Visiting 56 Henry for the first time after Ellie Rines and Era Myrtezaj installed my show. My first and still one of my favorite exhibitions was a row of tiny photos hanging in a skinny hallway at Artist Space on Hudson Street. Since it’s much harder to hang a show in a small space than a big space I let Ellie and Era do it. They’ve hung 46 shows at 56 Henry so they know what they’re doing. I didn’t change anything.
Ran out of room.
Here are Zeke, Era, and Ellie in what they call their back room, mezzanine, or loft. I call it their viewing room because it has the best view of the gallery.

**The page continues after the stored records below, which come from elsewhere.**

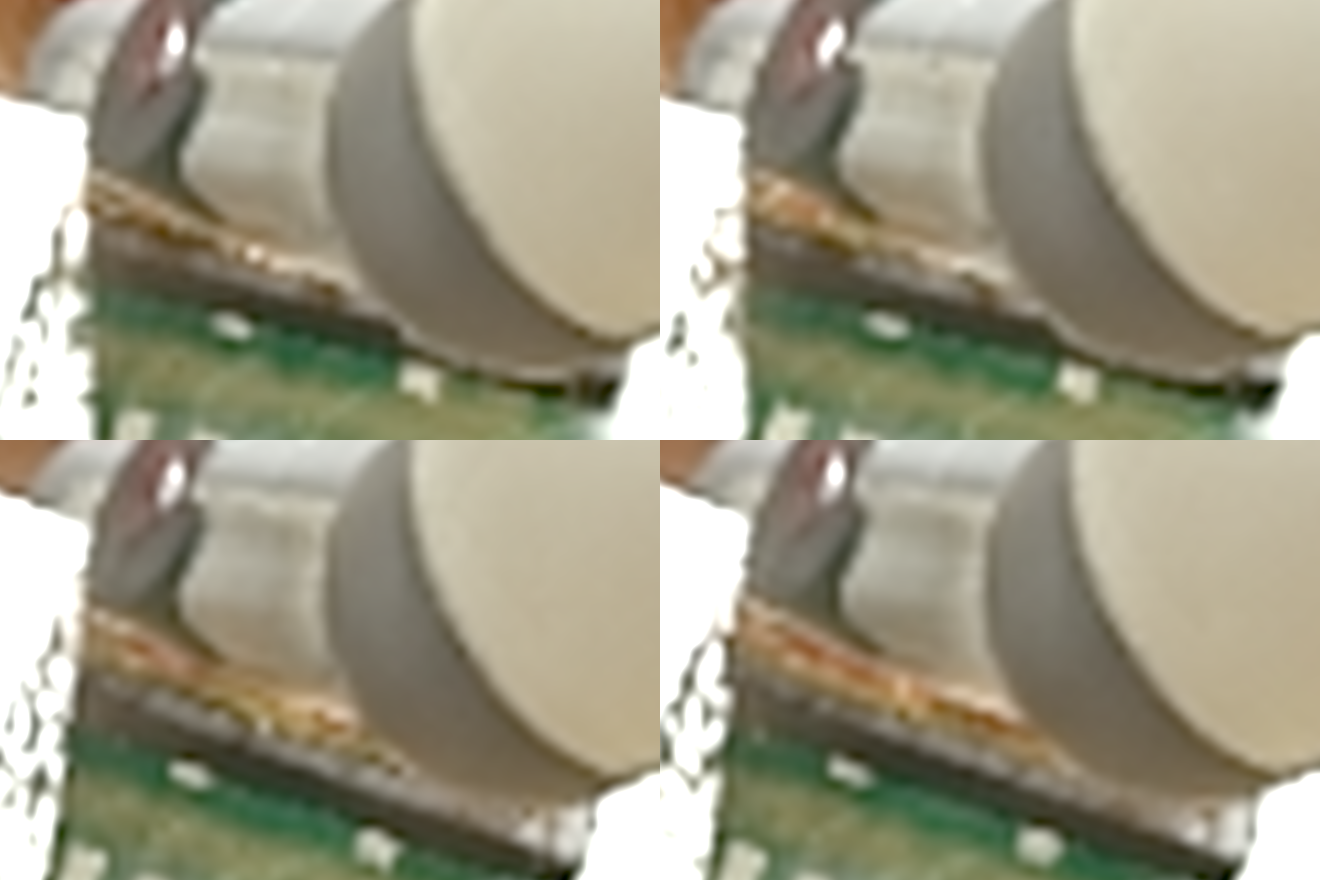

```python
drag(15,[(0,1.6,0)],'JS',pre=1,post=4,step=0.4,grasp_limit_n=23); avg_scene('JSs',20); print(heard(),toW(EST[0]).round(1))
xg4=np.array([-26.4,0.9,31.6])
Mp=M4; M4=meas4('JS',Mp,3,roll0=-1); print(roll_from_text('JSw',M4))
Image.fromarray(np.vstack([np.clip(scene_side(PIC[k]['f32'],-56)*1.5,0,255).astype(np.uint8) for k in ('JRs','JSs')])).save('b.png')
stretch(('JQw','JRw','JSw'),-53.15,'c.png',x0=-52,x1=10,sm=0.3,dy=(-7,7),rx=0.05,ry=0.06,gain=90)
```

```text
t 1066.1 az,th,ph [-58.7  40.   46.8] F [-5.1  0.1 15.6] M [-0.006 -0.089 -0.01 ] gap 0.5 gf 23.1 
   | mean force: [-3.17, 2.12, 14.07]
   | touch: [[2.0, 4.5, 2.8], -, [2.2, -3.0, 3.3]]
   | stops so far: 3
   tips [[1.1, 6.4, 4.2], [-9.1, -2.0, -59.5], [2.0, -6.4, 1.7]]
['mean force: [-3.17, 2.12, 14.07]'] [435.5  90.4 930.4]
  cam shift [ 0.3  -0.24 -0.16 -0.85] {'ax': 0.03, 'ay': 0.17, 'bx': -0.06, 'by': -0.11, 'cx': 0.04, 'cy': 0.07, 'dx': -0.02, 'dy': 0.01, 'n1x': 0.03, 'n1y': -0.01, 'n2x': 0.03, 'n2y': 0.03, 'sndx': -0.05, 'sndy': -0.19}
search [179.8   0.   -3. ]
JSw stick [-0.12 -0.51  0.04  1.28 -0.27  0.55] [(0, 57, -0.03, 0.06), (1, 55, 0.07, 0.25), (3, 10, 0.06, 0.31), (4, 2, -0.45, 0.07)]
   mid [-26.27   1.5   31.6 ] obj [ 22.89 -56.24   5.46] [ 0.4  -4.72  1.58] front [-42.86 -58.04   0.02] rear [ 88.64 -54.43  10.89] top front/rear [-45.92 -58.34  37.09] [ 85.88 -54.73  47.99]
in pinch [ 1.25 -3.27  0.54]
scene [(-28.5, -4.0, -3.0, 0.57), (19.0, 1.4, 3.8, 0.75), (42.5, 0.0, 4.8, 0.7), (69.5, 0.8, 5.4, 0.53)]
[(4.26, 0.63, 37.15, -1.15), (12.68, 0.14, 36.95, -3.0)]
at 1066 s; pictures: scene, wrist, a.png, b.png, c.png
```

I love an opening that spills out of a gallery onto the street and down the block.
Christopher Lew, Jerry Saltz, and Ellie.
Shooting Annie who asked me to shoot these pictures (with a disposable camera).
Jasmine Wahi and Bill Miller.
Era, Jerry, Olivia, and Ellie.
Some fancy opening footwear.
Dinner at House of Joy was a big, freewheeling, multi-generational mashup (with party crashers). As a surprise, Ellie and Era arranged to have my work projected on the restaurant wall which I think raises the bar for post art-opening dinners all over the world.

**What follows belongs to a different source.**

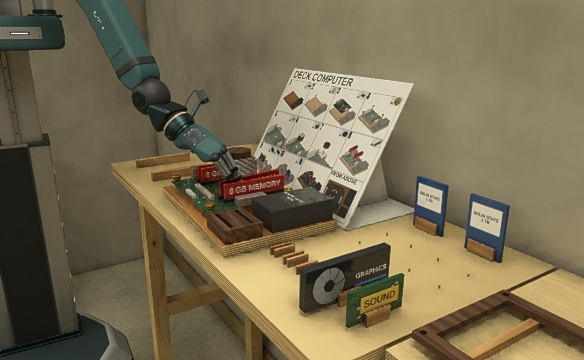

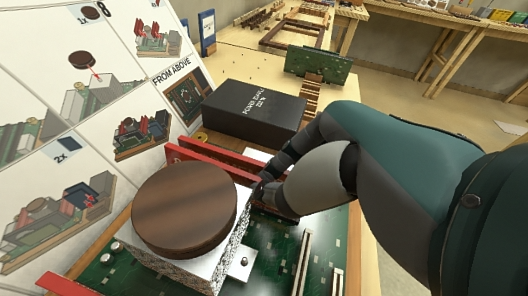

Andy Kaufman and Walt Disney and Elvis in the background. Partygoers in the foreground.
56 Henry artist Lakela Brown & Marilyn Minter.

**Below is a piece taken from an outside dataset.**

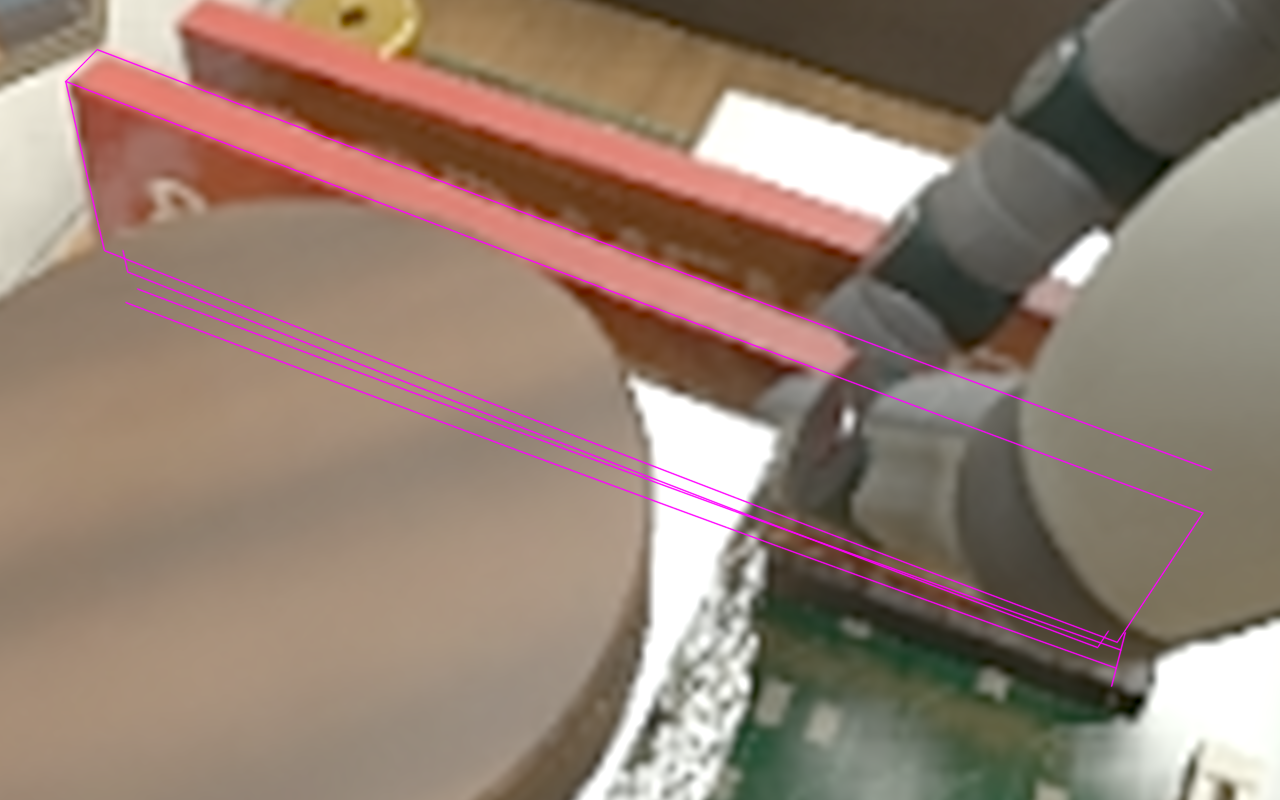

Art historian and writer Will Simmons (no relation) and 56 Henry artist Cynthia Talmadge.
Cyrus Dunham, Lucy Charlesworth Freeman, and Max Kendrick of Fairchain. (I met all three of
them moments or hours after they were born.)
Identical twin brothers and collaborating filmmakers Sanjit and Ranju Majumdar. They also color corrected my 2017 film MY ART.
November 10: ‘Celebrating LIVE: The Performa Archive’ at Jeanne Greenberg- Rohatyn’s stunning 89th Street space. There was a ‘Chair Pillow’ performance by Yvonne Rainer and a series of futurist dinners hosted by Roselee Goldberg with a strawberry breasts dessert. Here’s the clock costume that was worn by an Alvin Ailey II dancer in my 2006 movie The Music of Regret which was produced by Jeanne and Performa 05.
HOME with husband Carroll Dunham.
A 1978 Carroll Dunham painting leaning against Farrow and Ball Vermicelli wallpaper. I don’t generally advocate for matching paintings to wall covering but when it works it works.
My indoor garden.
Our view across the street (not NYC).
Penny in the Carroll Dunham sculpture garden.
The Brooklyn Museum opening of “Jimmy DeSana: Submission!” DeSana was one of my closest friends and mentors. He died in 1990 of an AIDS-related illness. This is the first full-scale museum retrospective of his work. Bryan Barcena [center] of Regen Projects in L.A. is one of the godfathers of the exhibition.
Above, TEAM DESANA!: Wendy Osloff from PPOW, Gina Nanni of Company Agenda, Amanda Wilkinson from her eponymous gallery in London, and Penny Pilkington from PPOW.
Artist Mary Simpson, who’s been working with the estate since 2013.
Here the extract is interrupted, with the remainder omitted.